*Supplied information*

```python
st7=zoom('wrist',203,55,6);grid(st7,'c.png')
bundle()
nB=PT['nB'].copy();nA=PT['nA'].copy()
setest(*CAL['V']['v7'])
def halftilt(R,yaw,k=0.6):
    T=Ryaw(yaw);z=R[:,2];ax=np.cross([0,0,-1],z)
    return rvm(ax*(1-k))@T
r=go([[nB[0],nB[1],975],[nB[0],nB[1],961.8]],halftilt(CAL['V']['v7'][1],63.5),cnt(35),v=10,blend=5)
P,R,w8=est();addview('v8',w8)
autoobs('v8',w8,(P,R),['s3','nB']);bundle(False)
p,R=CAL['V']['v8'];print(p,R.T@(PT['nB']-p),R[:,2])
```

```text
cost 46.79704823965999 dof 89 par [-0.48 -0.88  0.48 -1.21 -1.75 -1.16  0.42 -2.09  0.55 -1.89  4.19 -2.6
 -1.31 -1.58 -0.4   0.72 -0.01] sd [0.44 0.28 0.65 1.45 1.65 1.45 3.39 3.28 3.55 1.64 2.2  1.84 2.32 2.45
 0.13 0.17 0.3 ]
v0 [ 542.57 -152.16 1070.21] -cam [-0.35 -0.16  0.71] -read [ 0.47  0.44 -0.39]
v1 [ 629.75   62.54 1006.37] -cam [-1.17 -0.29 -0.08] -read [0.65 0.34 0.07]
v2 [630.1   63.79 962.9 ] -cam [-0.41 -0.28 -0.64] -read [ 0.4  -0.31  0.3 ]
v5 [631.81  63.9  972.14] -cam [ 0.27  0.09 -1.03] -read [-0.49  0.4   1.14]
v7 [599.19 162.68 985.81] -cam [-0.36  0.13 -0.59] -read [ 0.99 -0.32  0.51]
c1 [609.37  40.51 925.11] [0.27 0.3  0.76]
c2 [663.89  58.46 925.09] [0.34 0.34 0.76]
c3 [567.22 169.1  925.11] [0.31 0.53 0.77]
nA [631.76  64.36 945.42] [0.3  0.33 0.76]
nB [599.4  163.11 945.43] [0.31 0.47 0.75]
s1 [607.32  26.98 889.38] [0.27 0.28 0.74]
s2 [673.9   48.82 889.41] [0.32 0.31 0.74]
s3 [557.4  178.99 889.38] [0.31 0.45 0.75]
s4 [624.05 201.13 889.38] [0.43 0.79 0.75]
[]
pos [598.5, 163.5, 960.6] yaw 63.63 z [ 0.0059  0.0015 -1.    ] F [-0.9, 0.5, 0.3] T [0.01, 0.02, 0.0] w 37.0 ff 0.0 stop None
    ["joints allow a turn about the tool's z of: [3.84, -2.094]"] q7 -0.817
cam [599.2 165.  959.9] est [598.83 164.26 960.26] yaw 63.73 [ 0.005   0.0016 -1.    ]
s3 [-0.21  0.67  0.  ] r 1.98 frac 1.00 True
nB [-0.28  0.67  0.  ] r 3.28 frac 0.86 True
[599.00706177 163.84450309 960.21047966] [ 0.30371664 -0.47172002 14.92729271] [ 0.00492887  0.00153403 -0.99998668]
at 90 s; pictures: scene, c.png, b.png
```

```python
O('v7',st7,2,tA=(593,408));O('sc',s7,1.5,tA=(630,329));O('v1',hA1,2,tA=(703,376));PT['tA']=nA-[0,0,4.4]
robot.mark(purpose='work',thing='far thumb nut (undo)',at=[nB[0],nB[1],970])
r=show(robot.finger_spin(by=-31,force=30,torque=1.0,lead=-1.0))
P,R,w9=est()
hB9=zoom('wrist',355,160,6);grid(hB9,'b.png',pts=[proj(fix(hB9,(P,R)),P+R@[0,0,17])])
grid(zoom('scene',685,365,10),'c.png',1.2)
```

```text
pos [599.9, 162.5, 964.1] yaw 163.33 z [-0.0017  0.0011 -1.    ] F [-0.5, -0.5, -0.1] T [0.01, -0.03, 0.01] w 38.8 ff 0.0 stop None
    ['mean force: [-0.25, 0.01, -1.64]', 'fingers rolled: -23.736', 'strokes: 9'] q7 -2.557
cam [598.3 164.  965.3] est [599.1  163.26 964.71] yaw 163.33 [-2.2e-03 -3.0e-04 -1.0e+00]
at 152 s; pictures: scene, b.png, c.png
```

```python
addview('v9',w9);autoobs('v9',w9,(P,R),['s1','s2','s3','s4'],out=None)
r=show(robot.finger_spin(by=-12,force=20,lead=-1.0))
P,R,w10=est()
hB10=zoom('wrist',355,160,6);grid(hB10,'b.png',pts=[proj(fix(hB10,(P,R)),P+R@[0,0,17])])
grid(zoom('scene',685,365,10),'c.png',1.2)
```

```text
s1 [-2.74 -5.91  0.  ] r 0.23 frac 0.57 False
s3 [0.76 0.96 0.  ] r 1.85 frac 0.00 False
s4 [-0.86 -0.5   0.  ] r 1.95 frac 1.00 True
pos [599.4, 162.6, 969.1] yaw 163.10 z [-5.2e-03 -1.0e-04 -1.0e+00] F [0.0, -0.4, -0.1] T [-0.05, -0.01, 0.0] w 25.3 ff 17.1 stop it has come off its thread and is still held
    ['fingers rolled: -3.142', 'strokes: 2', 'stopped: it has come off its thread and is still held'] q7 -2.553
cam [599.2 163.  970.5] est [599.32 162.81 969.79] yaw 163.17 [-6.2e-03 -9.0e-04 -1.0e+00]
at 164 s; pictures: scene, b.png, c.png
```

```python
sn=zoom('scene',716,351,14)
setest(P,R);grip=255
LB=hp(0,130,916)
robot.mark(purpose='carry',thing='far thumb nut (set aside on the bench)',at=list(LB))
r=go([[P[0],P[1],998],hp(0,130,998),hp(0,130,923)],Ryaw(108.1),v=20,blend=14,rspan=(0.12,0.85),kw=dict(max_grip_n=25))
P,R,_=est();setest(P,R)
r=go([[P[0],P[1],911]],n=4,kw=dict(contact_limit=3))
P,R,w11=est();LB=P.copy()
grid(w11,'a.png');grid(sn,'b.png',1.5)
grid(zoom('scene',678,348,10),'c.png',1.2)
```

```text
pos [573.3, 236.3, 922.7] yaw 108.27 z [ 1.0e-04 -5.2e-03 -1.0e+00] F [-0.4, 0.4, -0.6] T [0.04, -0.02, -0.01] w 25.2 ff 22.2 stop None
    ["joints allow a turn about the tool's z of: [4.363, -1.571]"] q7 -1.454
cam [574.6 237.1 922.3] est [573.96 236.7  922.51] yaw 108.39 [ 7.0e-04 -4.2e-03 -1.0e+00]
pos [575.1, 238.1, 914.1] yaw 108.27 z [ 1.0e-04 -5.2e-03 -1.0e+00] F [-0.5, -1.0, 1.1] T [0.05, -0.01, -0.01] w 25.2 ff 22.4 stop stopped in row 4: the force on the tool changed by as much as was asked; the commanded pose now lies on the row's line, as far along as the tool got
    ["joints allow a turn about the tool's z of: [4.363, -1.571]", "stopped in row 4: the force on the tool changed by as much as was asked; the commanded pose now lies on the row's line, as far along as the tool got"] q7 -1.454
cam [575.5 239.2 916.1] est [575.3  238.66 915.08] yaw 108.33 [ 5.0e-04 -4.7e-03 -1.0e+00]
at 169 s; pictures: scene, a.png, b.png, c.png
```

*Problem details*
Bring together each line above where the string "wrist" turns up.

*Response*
st7=zoom('wrist',203,55,6);grid(st7,'c.png')
hB9=zoom('wrist',355,160,6);grid(hB9,'b.png',pts=[proj(fix(hB9,(P,R)),P+R@[0,0,17])])
hB10=zoom('wrist',355,160,6);grid(hB10,'b.png',pts=[proj(fix(hB10,(P,R)),P+R@[0,0,17])])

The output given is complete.